After undertaking a smidgen of research, I discovered that Malawi sits just to the north of Mozambique, and that it has the unfortunate distinction of being one of the world’s ten poorest countries. By way of illustration, the average annual income of a Malawian is less than $100 US, while the country’s per capita GDP is $596, the world’s lowest. The statistic that really knocked me on my ass, though, was Malawi’s average life expectancy rate, which presently stands at 41.7 years. Worse, the rate has fallen since 1981, when the World Bank and the IMF began implementing market reforms. Oops.
By contrast, Canadians have, on average, a life expectancy rate of 80.2 years, a figure that has climbed steadily since the late nineteenth century, irrespective of our smoking habits. Although we lag slightly behind Japan, Hong Kong, and several Scandinavian countries, we remain firmly entrenched in the top five percent of global longevity rates, ranking above both Britain and the United States. Even so, we are hungry for more. I mean, why settle for eighty years of life when we could have eighty-five, or ninety, or ninety-three? Surely, if we just ate better, smoked less, and exercised regularly, we could make it to a hundred? Couldn’t we?

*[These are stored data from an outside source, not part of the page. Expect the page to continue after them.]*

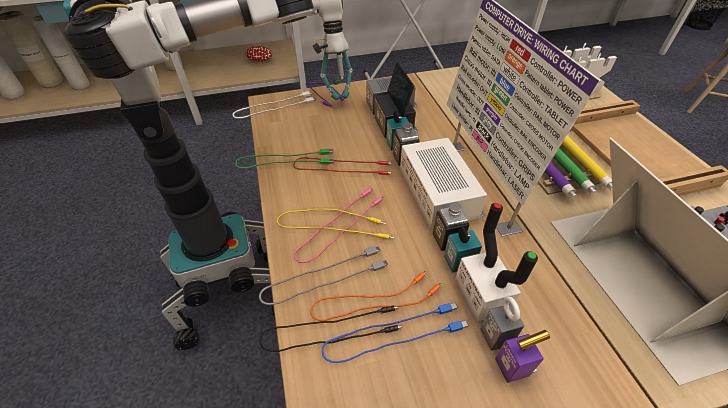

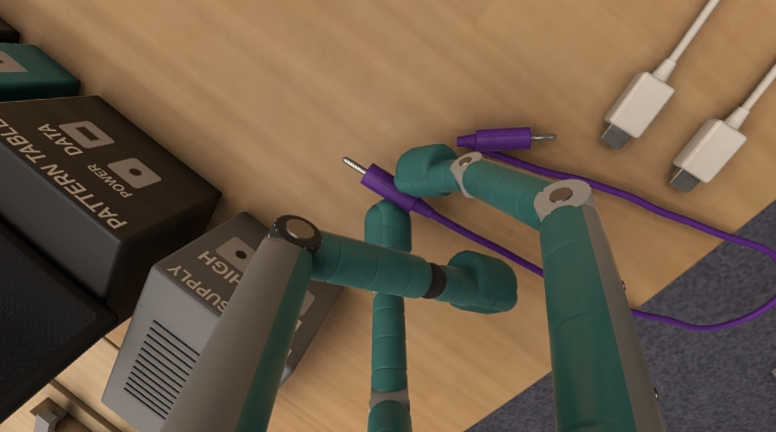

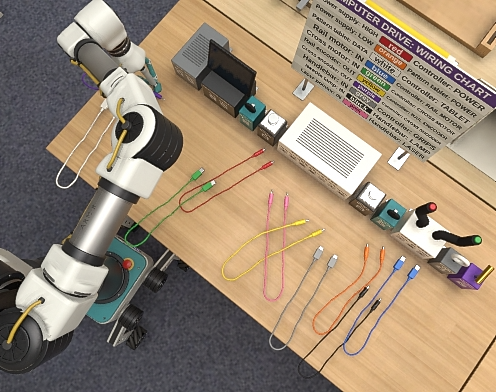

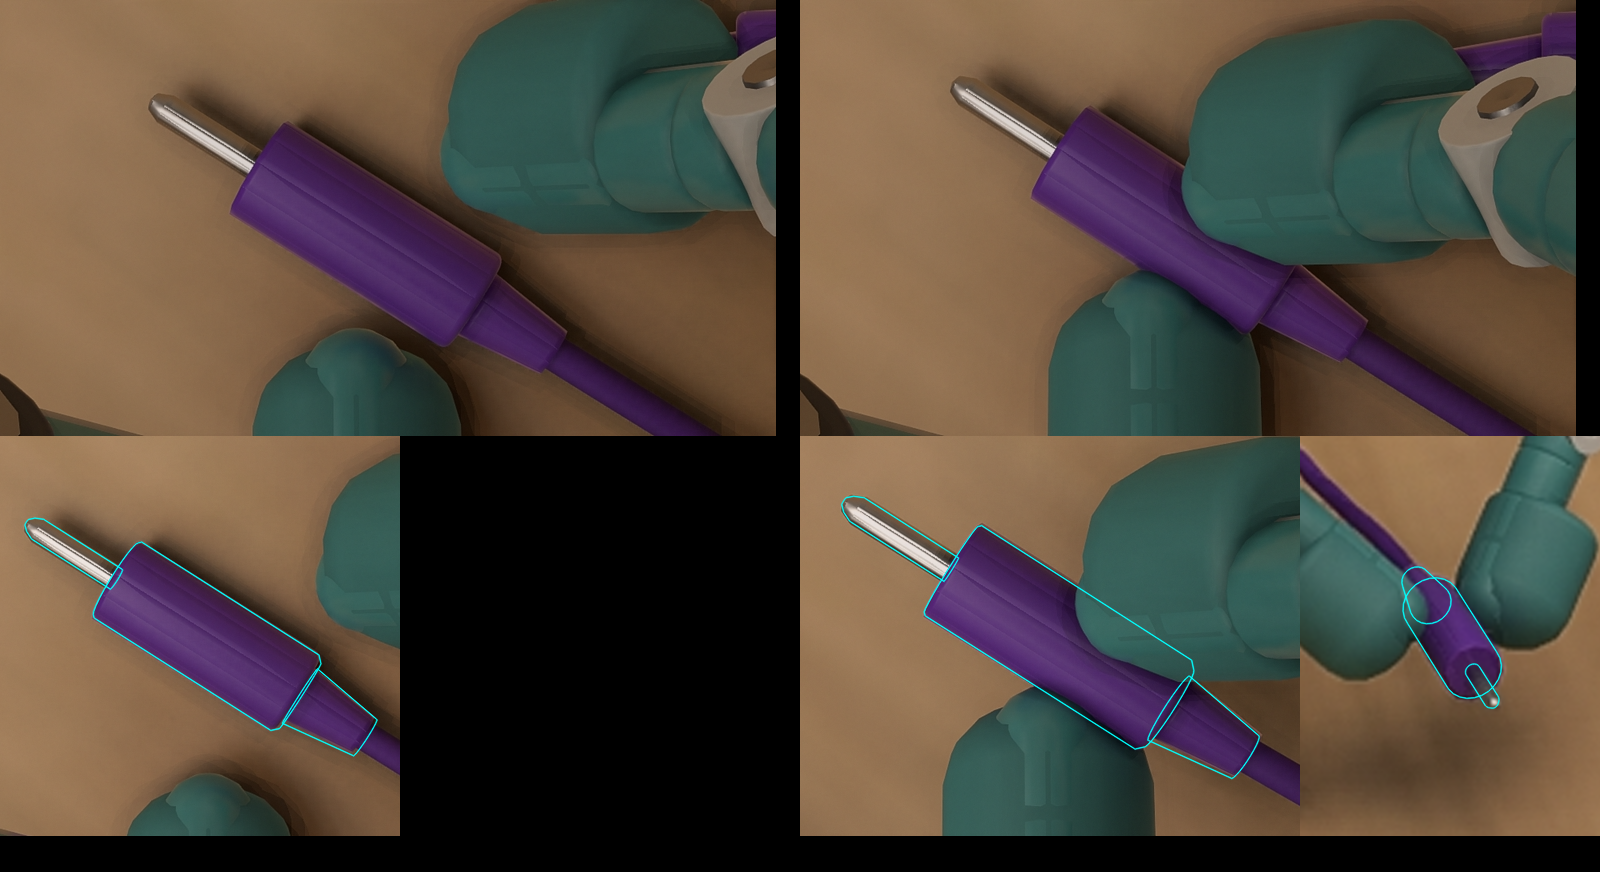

This begs the question: what is the maximum possible life expectancy of a human being? As a recent CNN health special suggested, there is, at least in theory, no reason why we ever have to die. With the adoption of a rigourously healthy lifestyle, combined with the right pharmaceutical advances, immortality need not be a condition reserved for the particularly pious, but one that we can all enjoy right here, right now.
As a layperson, I have no way of knowing if CNN's claim is true or not, but what I do know is this: the majority of the world’s population can expect to live for considerably fewer years than we do. I also know that the citizens of the ten poorest countries will not, on average, make it to “middle” age, while those of Lesotho, Botswana, and Swaziland will be lucky to see their mid-thirties.
Taking Malawi as our case study, there are a number of reasons for this awful fact. The first is poverty, which is the single most important factor in determining longevity rates. The second is the African HIV epidemic, which has cut a wide and impossibly cruel swath through a whole generation. The third is the lack of availability of vaccinations and basic health care, which is not entirely unrelated to the first. Add to this a primarily agricultural economy that is prone to drought, intermittent famines, and the crushing weight of debt to First World nations, and you have a country in which a nineteen-year-old has already lived out half of her natural life.
Thinking about it, I can’t help but wonder what the average Malawian thinks about our earnest efforts to become centenarians. Do they see us as greedy, gorging on our own health much as we do the world’s food, natural resources, and wealth? Do they question why we think we are owed our extended lifespans, and why we seem to think they are not? Do they ask themselves, as I sometimes do, why people who are so comfortable, so privileged, so insulated from the ravages of life as much of the world knows it, are still so desperately afraid of death?
I also wonder what would happen if we directed one ounce of the political will we invest in smoking bans, anti-obesity campaigns, and other First World obsessions towards addressing the health inequities that affect millions, if not billions, of our fellow global citizens? What might we achieve? The eradication of HIV, which has orphaned over 700,000 Malawian children to date? An end to malaria, a treatable disease that kills more than a million people every year, the vast majority of them in sub-Saharan Africa? The prevention of obstetric fistulas, which cripple or kill millions of African women and their children?
Um, okay, we know about HIV and malaria, Vila, but what’s a fistula? I’ll let an accredited medical professional explain:
Dr. Waaldijk remembers one patient well. She managed to push out only her baby's head before collapsing from exhaustion in her hut, he said. Her brother carried her, balanced on a donkey, to a road, where a bus driver demanded 10 times the usual fare to take her to a hospital. She half-stood, half-sat for the trip, her dead baby's head between her legs, her urethra ripped open. "This is what is happening," the doctor said. "Nobody will believe it."
I nearly vomited when I read the New York Times article Dr. Waaldijk was interviewed for, and I confess that I still have difficulty imagining what it is like to live a life in which the experiences he describes are not only normal, but inescapable. I do understand, however, on the same gut level, that it is one of the reasons that people in other parts of the world hate our fucking First World guts, my own very much included.
I suppose that I am being heavy-handed, but I don’t know how else to write about the chasm that exists between our concern with our own health and that of the rest of the world’s. It ought to haunt us, just as Dr. Waaldijk’s memory of his young patient does, if for no other reason than that in being haunted, we at least acknowledge that the chasm is there. And then maybe, just maybe, we will get our priorities straight.
Oh, and quite incidentally, the most common crop grown by Malawi’s impoverished farmers? Tobacco.